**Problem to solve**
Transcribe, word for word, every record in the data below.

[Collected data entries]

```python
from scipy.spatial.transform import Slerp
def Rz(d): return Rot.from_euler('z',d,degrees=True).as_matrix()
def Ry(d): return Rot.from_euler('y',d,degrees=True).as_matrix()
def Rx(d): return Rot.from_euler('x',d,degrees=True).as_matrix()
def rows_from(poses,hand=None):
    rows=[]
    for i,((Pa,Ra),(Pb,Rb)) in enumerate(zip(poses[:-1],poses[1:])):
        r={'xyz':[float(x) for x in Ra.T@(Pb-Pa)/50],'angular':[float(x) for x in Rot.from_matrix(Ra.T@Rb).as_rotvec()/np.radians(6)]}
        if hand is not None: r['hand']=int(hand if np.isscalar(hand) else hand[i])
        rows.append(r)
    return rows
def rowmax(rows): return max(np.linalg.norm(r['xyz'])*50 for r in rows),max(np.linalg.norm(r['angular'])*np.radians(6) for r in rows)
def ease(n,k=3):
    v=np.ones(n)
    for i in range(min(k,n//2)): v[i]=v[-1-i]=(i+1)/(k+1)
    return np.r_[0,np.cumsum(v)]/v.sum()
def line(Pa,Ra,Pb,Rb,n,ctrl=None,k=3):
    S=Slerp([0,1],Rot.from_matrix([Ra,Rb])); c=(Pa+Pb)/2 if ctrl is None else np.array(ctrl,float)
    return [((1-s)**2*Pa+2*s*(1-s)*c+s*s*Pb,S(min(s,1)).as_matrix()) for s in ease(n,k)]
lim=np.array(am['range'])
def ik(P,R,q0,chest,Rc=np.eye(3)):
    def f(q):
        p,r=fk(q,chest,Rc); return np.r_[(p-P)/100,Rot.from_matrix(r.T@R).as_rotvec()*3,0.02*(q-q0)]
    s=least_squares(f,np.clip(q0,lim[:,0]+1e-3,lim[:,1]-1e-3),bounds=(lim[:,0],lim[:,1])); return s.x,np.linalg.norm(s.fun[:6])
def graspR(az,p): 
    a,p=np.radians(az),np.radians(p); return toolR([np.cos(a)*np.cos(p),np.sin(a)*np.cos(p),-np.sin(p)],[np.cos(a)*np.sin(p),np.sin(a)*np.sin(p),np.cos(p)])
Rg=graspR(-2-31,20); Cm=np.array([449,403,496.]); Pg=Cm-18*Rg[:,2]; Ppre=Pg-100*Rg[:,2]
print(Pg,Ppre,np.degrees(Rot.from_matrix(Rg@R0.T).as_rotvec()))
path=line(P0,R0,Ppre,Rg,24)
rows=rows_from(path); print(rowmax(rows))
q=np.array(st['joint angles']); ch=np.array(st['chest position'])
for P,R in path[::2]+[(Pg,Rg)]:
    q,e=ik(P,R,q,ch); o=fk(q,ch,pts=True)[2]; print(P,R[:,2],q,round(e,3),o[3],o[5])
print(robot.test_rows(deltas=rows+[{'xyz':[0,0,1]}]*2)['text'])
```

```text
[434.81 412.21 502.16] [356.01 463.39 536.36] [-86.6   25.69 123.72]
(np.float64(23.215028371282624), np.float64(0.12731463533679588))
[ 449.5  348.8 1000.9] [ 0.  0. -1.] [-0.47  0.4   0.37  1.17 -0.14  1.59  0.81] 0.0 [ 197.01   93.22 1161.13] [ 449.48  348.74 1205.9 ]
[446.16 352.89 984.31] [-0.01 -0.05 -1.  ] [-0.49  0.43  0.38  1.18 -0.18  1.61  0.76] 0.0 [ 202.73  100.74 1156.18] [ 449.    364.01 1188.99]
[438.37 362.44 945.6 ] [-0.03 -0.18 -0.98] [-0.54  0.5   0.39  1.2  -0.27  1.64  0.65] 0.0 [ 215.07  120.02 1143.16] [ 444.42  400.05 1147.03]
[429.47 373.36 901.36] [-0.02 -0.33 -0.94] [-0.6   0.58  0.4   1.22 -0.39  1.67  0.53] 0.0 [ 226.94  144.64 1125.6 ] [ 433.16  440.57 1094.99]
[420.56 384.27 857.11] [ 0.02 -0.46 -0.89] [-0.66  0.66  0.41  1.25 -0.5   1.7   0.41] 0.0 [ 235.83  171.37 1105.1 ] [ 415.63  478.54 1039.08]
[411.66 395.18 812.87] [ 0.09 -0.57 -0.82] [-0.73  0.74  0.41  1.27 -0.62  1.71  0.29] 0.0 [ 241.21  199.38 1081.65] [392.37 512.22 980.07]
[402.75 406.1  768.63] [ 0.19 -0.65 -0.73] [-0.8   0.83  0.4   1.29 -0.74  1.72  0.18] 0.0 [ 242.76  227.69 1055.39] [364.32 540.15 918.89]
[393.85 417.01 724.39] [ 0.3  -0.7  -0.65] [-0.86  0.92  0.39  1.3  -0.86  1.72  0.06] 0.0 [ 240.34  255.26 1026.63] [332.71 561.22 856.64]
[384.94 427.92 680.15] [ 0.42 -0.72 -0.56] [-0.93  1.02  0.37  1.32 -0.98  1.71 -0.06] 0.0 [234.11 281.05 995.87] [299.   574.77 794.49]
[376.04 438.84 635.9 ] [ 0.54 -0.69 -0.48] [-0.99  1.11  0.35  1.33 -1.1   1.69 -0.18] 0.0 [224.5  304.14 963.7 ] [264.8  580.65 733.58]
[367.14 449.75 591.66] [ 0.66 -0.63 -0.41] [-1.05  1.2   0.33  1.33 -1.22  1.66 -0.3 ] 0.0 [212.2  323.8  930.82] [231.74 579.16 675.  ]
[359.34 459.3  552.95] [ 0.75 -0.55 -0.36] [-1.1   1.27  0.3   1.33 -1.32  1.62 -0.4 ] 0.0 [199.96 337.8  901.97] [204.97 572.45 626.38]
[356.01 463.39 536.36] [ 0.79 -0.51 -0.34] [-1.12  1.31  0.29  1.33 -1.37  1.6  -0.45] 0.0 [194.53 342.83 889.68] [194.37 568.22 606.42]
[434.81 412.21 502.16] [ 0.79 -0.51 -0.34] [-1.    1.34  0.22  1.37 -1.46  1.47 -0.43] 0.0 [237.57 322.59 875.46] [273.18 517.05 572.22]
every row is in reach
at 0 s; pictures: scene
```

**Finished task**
```python
from scipy.spatial.transform import Slerp
def Rz(d): return Rot.from_euler('z',d,degrees=True).as_matrix()
def Ry(d): return Rot.from_euler('y',d,degrees=True).as_matrix()
def Rx(d): return Rot.from_euler('x',d,degrees=True).as_matrix()
def rows_from(poses,hand=None):
    rows=[]
    for i,((Pa,Ra),(Pb,Rb)) in enumerate(zip(poses[:-1],poses[1:])):
        r={'xyz':[float(x) for x in Ra.T@(Pb-Pa)/50],'angular':[float(x) for x in Rot.from_matrix(Ra.T@Rb).as_rotvec()/np.radians(6)]}
        if hand is not None: r['hand']=int(hand if np.isscalar(hand) else hand[i])
        rows.append(r)
    return rows
def rowmax(rows): return max(np.linalg.norm(r['xyz'])*50 for r in rows),max(np.linalg.norm(r['angular'])*np.radians(6) for r in rows)
def ease(n,k=3):
    v=np.ones(n)
    for i in range(min(k,n//2)): v[i]=v[-1-i]=(i+1)/(k+1)
    return np.r_[0,np.cumsum(v)]/v.sum()
def line(Pa,Ra,Pb,Rb,n,ctrl=None,k=3):
    S=Slerp([0,1],Rot.from_matrix([Ra,Rb])); c=(Pa+Pb)/2 if ctrl is None else np.array(ctrl,float)
    return [((1-s)**2*Pa+2*s*(1-s)*c+s*s*Pb,S(min(s,1)).as_matrix()) for s in ease(n,k)]
lim=np.array(am['range'])
def ik(P,R,q0,chest,Rc=np.eye(3)):
    def f(q):
        p,r=fk(q,chest,Rc); return np.r_[(p-P)/100,Rot.from_matrix(r.T@R).as_rotvec()*3,0.02*(q-q0)]
    s=least_squares(f,np.clip(q0,lim[:,0]+1e-3,lim[:,1]-1e-3),bounds=(lim[:,0],lim[:,1])); return s.x,np.linalg.norm(s.fun[:6])
def graspR(az,p): 
    a,p=np.radians(az),np.radians(p); return toolR([np.cos(a)*np.cos(p),np.sin(a)*np.cos(p),-np.sin(p)],[np.cos(a)*np.sin(p),np.sin(a)*np.sin(p),np.cos(p)])
Rg=graspR(-2-31,20); Cm=np.array([449,403,496.]); Pg=Cm-18*Rg[:,2]; Ppre=Pg-100*Rg[:,2]
print(Pg,Ppre,np.degrees(Rot.from_matrix(Rg@R0.T).as_rotvec()))
path=line(P0,R0,Ppre,Rg,24)
rows=rows_from(path); print(rowmax(rows))
q=np.array(st['joint angles']); ch=np.array(st['chest position'])
for P,R in path[::2]+[(Pg,Rg)]:
    q,e=ik(P,R,q,ch); o=fk(q,ch,pts=True)[2]; print(P,R[:,2],q,round(e,3),o[3],o[5])
print(robot.test_rows(deltas=rows+[{'xyz':[0,0,1]}]*2)['text'])
```

```text
[434.81 412.21 502.16] [356.01 463.39 536.36] [-86.6   25.69 123.72]
(np.float64(23.215028371282624), np.float64(0.12731463533679588))
[ 449.5  348.8 1000.9] [ 0.  0. -1.] [-0.47  0.4   0.37  1.17 -0.14  1.59  0.81] 0.0 [ 197.01   93.22 1161.13] [ 449.48  348.74 1205.9 ]
[446.16 352.89 984.31] [-0.01 -0.05 -1.  ] [-0.49  0.43  0.38  1.18 -0.18  1.61  0.76] 0.0 [ 202.73  100.74 1156.18] [ 449.    364.01 1188.99]
[438.37 362.44 945.6 ] [-0.03 -0.18 -0.98] [-0.54  0.5   0.39  1.2  -0.27  1.64  0.65] 0.0 [ 215.07  120.02 1143.16] [ 444.42  400.05 1147.03]
[429.47 373.36 901.36] [-0.02 -0.33 -0.94] [-0.6   0.58  0.4   1.22 -0.39  1.67  0.53] 0.0 [ 226.94  144.64 1125.6 ] [ 433.16  440.57 1094.99]
[420.56 384.27 857.11] [ 0.02 -0.46 -0.89] [-0.66  0.66  0.41  1.25 -0.5   1.7   0.41] 0.0 [ 235.83  171.37 1105.1 ] [ 415.63  478.54 1039.08]
[411.66 395.18 812.87] [ 0.09 -0.57 -0.82] [-0.73  0.74  0.41  1.27 -0.62  1.71  0.29] 0.0 [ 241.21  199.38 1081.65] [392.37 512.22 980.07]
[402.75 406.1  768.63] [ 0.19 -0.65 -0.73] [-0.8   0.83  0.4   1.29 -0.74  1.72  0.18] 0.0 [ 242.76  227.69 1055.39] [364.32 540.15 918.89]
[393.85 417.01 724.39] [ 0.3  -0.7  -0.65] [-0.86  0.92  0.39  1.3  -0.86  1.72  0.06] 0.0 [ 240.34  255.26 1026.63] [332.71 561.22 856.64]
[384.94 427.92 680.15] [ 0.42 -0.72 -0.56] [-0.93  1.02  0.37  1.32 -0.98  1.71 -0.06] 0.0 [234.11 281.05 995.87] [299.   574.77 794.49]
[376.04 438.84 635.9 ] [ 0.54 -0.69 -0.48] [-0.99  1.11  0.35  1.33 -1.1   1.69 -0.18] 0.0 [224.5  304.14 963.7 ] [264.8  580.65 733.58]
[367.14 449.75 591.66] [ 0.66 -0.63 -0.41] [-1.05  1.2   0.33  1.33 -1.22  1.66 -0.3 ] 0.0 [212.2  323.8  930.82] [231.74 579.16 675.  ]
[359.34 459.3  552.95] [ 0.75 -0.55 -0.36] [-1.1   1.27  0.3   1.33 -1.32  1.62 -0.4 ] 0.0 [199.96 337.8  901.97] [204.97 572.45 626.38]
[356.01 463.39 536.36] [ 0.79 -0.51 -0.34] [-1.12  1.31  0.29  1.33 -1.37  1.6  -0.45] 0.0 [194.53 342.83 889.68] [194.37 568.22 606.42]
[434.81 412.21 502.16] [ 0.79 -0.51 -0.34] [-1.    1.34  0.22  1.37 -1.46  1.47 -0.43] 0.0 [237.57 322.59 875.46] [273.18 517.05 572.22]
every row is in reach
at 0 s; pictures: scene
```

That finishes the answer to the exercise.